Eswatini reviews trading licences to boost business efficiency
By Delisa Magagula
The Ministry of Commerce, Industry and Trade has begun consultations with key stakeholders to review the Trading Licences Order of 1975.
According to the Ministry this move is aimed at modernizing Eswatini’s business regulatory framework to align with the country’s current economic realities.
The consultative meeting, held in Mbabane, brought together representatives from business associations, federations, chambers of commerce, municipal and town councils, private sector actors, and consumer organizations.
The discussions focused on creating a more enabling and efficient environment for business operations, investment, and enterprise development.
Speaking during the session, Under Secretary in the Ministry of Commerce, Industry and Trade, Phesheya Dube said the review of the decades-old Order was long overdue, given the significant transformation of the country’s business landscape since 1975.
“The Trading Licences Order has served the country for nearly 50 years. While it was relevant at the time, the economic and technological environment has changed dramatically.
We are now working to ensure that our licensing framework supports competitiveness, ease of doing business, and inclusive growth,” Dube said.
He emphasized that the Ministry’s goal is to simplify and modernize licensing procedures while reducing bureaucratic bottlenecks that often discourage entrepreneurship, particularly for small and medium enterprises (SMEs).

The review of the Trading Licences Order forms part of broader government efforts to make Eswatini a more attractive destination for investment. According to the Ministry, the proposed reforms will seek to:
Simplify licensing processes to reduce the time and cost of registration
Eliminate outdated and restrictive provisions that no longer reflect the realities of today’s economy; and
Foster an enabling environment that supports enterprise growth and fair competition.
Nkambule noted that the revision is aligned with Eswatini’s strategic objectives under the National Development Plan, which seeks to improve the country’s business climate and stimulate private sector-led growth.
“Our aim is to ensure that the licensing framework speaks to modern business practices.
We are focusing on transparency, efficiency, and accessibility, especially for youth and women who are increasingly venturing into trade and services,” he added.
In addition to reviewing the licensing framework, the Ministry is also drafting the Shop Trading Hours Regulations, a new set of guidelines expected to promote flexibility in retail operations, enhance consumer convenience, and stimulate economic activity beyond conventional business hours.
The regulations will allow businesses greater freedom to determine trading hours in accordance with consumer demand and market trends.
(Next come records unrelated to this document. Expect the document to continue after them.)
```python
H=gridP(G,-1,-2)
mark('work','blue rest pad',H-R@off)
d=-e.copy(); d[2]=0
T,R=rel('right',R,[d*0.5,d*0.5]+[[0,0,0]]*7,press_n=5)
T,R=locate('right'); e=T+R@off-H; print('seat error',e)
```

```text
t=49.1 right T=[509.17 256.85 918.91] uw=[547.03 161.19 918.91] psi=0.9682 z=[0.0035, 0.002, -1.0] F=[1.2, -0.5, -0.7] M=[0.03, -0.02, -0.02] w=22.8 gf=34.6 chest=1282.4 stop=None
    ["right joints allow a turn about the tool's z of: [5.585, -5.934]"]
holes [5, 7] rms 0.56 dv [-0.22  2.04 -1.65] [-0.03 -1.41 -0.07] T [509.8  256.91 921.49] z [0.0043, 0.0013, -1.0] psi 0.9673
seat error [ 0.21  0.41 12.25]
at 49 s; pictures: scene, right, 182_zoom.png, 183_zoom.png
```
The Ministry believes this could open new opportunities for employment, particularly in the retail, tourism, and hospitality sectors.
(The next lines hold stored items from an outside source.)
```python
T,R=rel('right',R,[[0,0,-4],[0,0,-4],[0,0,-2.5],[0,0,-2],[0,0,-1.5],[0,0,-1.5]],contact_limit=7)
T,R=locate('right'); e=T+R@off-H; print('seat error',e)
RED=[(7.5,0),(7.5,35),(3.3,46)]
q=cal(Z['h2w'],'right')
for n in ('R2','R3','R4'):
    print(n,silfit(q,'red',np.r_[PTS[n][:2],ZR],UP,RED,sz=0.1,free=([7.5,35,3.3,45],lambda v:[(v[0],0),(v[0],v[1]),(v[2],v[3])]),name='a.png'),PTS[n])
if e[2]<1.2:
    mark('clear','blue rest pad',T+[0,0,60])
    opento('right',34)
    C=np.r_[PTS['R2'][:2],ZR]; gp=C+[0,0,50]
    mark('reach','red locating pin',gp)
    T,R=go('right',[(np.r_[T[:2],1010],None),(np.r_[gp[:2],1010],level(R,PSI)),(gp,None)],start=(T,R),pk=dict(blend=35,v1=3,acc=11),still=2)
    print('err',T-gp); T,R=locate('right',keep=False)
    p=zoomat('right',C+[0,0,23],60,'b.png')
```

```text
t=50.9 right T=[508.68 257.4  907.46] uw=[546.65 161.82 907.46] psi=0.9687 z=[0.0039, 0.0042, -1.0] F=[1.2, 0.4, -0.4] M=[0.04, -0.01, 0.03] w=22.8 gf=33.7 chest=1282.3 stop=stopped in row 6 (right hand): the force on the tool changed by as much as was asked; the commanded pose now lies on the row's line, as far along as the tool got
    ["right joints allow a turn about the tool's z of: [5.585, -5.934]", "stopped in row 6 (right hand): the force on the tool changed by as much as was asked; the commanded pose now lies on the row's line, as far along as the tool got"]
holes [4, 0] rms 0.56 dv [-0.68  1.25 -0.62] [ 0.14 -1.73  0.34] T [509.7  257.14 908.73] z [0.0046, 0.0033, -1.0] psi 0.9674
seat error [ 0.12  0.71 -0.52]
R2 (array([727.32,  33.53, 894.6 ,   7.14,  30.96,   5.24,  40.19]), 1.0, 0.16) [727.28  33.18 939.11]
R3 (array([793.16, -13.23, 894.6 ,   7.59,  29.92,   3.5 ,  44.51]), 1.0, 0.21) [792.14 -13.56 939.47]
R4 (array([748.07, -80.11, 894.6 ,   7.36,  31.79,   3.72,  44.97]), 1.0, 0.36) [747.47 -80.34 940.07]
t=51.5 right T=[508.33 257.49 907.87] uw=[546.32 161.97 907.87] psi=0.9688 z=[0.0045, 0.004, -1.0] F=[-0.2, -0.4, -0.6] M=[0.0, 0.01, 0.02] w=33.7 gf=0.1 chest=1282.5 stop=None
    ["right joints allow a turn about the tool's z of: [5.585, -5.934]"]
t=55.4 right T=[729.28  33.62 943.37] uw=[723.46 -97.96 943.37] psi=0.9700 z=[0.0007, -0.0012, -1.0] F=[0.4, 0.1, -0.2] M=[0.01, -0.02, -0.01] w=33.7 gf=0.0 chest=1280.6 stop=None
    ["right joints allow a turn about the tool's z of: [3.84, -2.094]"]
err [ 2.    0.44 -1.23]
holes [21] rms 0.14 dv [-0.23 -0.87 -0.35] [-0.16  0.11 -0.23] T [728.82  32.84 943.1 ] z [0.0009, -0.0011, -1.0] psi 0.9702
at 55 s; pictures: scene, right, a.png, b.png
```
“Extended trading hours not only serve consumers better but also create space for new business models, especially in urban areas where demand patterns are evolving. We are looking at ways to balance flexibility with fair labour practices,” explained Dube.
Meanwhile, the private sector has welcomed the government’s decision to revisit the existing trade laws. Eswatini Chamber of Commerce and Industry (ECCI) CEO, Ncamiso Simelane, said the business community has long advocated for reforms to streamline licensing and compliance requirements.

“For years, businesses have struggled with outdated licensing procedures that slow down operations and discourage investment. We view this review as a step in the right direction.
A modern and transparent system will improve business confidence and attract both local and foreign investors,” said Simelane.
Simelane also commended the Ministry for engaging industry players early in the review process, noting that consultation is critical to ensuring the new law addresses real challenges faced by entrepreneurs.
“The inclusion of diverse voices from SMEs to large corporations will ensure the new framework is practical and inclusive. We hope this will also encourage informal traders to transition into the formal economy,” he added.
Municipal leaders have also expressed optimism about the proposed changes. Mbabane City Council Chief Executive Officer, Gciniwe Fakudze said aligning trading hours and licensing systems with modern needs could enhance urban economic activity and revenue collection.
“Local authorities depend heavily on licensing for revenue, but the current system is cumbersome, Simplification and digitalisation of licensing will not only improve compliance but also help councils support small traders more effectively,” Fakudze said.
The Ministry has identified youth and women entrepreneurs as key beneficiaries of the reforms. Many operate small retail outlets, beauty salons, and service-oriented businesses that are often hindered by licensing delays and restrictions.
“By reducing red tape and allowing longer operating hours, we hope to empower young and female entrepreneurs to grow their enterprises. Our goal is to make it easier for them to formalize their businesses and access financing,” Dube said.
The Ministry will compile feedback from the consultations and draft the revised Trading Licences Bill for presentation to Cabinet before it proceeds to Parliament for approval.
Stakeholders are also expected to participate in additional review sessions before the legislation is finalized.
“The process is participatory because the business community and the public are directly affected by these laws. We are building a modern, responsive, and inclusive regulatory system that will strengthen Eswatini’s competitiveness in the region,” Dube said.
The review marks one of the most significant steps in Eswatini’s on-going efforts to improve its business environment and attract investment.
Once implemented, the new framework is expected to streamline business registration, stimulate entrepreneurship, and create a more vibrant and resilient economy.